También deberían estar sabedores de que “a edades tempranas el juego es el disfraz de con el que se camufla el aprendizaje. A esas edades, preescolar y primaria, el cerebro absorbe, aprendiendo y memorizando, información sensorial y motora con la que desarrolla circuitos neuronales específicos del cerebro… A esa edad se debe aprender bien, en directo, con espontaneidad y alegría, qué es, por ejemplo, una hoja ‘real’ y captar con el tacto, la vista, el sonido, el olor y hasta el gusto el verde acharolado y suave cuando esta es joven y el ocre, rugoso y crujiente cuando es vieja” (Mora, 2016, p. 28).

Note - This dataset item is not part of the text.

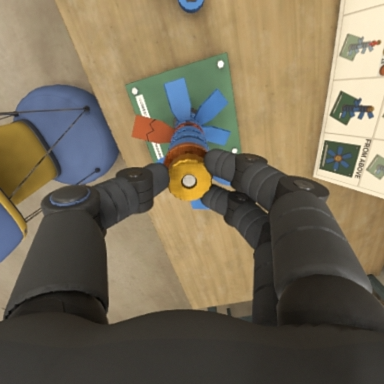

En fin, los conocimientos neurocientíficos están ahí, a la espera de ser utilizados en el quehacer educativo de manera crítica y creativa. O sea, la “neurociencia puede ayudarnos, mediante sus conocimientos, a diseñar programas de enseñanza específicos de acuerdo con el currículum escolar, también puede aportarnos datos que nos ayuden a entender el proceso de aprendizaje en el cerebro y por qué determinados entornos educativos pueden funcionar y otros no” (Ortiz, 2013). Quizás esta sea la ruta más acertada para incidir, desde la educación, en la formación de unos seres humanos más cabales, equilibrados, moralmente íntegros y con una visión científica y crítica de la realidad.

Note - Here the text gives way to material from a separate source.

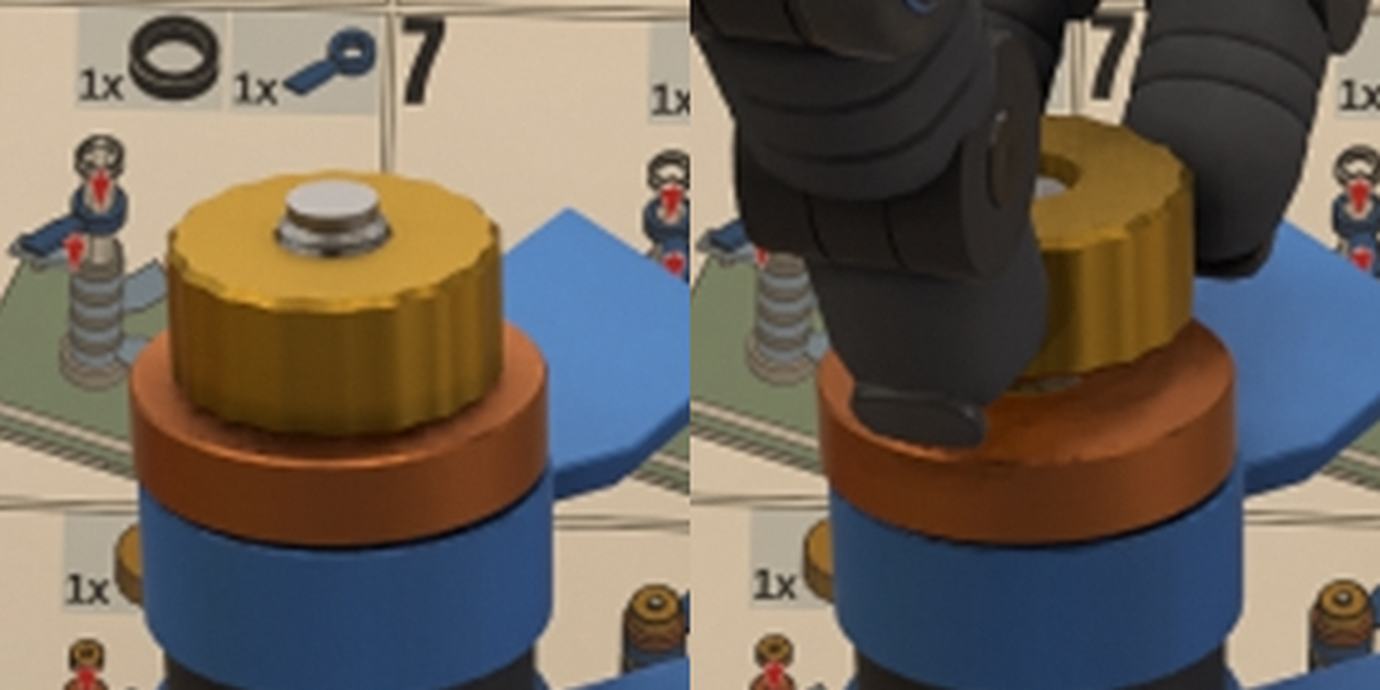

Para que esa incidencia se ponga en marcha –haciendo uso, en el quehacer educativo, de los conocimientos científicos y neurocientíficos más firmes— es necesario hacerse cargo, como mínimo, de lo siguiente: a) que la práctica educativa (en sus dimensiones didácticas y pedagógicas) es anterior, en su origen, al surgimiento de las ciencias naturales y sociales, y que ese pasado ha dejado unas marcas en ella que deben ser sometidas a una mirada crítica; b) que determinados conocimientos científicos se han integrado, en distintos momentos, a la pedagogía y la didáctica (como es el caso ya referido de los aportes de Piaget y Vigotski, a los que cabe añadir, entre otros, a S. Freud, J.B. Watson y B. Skinner), pero ha existido la propensión a quedarse anclados en ellos, sin tomar en cuenta avances científicos posteriores; c) las dificultades, que varían según los contextos nacionales, para impulsar procesos de formación docente que actualicen, en contenidos científicos de avanzada, a los educadores; e) las dificultades de hacer los aterrizajes didácticos y pedagógicos a partir de explicaciones científicas recientes, de por ejemplo, el desarrollo y exigencias psico-biológicas de niños, niñas o adolescentes; y f) el peso de enfoques (o visiones educativas) que, por moda, por lo que prometen o por su aplicabilidad inmediata se asumen sin la debida contratación con las explicaciones científicas más firmes. Por ejemplo, es firme, como visión científica, que el desarrollo pleno del cerebro (y también del cuerpo) de niños y niñas requiere de interacciones (físicas, materiales) con su entorno real, con sus pares, con adultos, con animales y plantas, es decir, que el encierro en un entorno virtual es contraproducente (e incluso peligroso) para ese desarrollo. Sin embargo, hay quienes, dando la espalda a ese tipo de conocimiento, insisten en alentar el encierro de niños y niñas (también de jóvenes y adultos) en mundos virtuales. Es una hipoteca de futuro a la que se tendría que renunciar lo más pronto posible. En fin, como anota Francisco Mora,

“La educación de hoy es, simplemente, el futuro humano… Y lo que no quisiera olvidar ahora al final (y ello vale también para cualquier periodo de la educación y la enseñanza en todo su arco social) es que en esos cambios lo que nunca debe cambiar es el papel central de ‘lo humano’ y ‘la enseñanza por un profesor’. Las TIC (…), técnicas informáticas que permiten la comunicación a distancia vía electrónica, ‘¡sí!’, pero nunca como sustitutas de la enseñanza del maestro o profesor. Sin ser humano, sin mundo humano, no hay propiamente enseñanza” (Mora, 2016, pp. 42-43).

Referencias

Mora, F. (2011). Cómo funciona el cerebro. Madrid: Alianza.
Mora, F. (2016). Cuando el cerebro juega con las ideas. Madrid: Alianza.
Ortiz, T. (2013). Neurociencia y educación. Madrid: Alianza.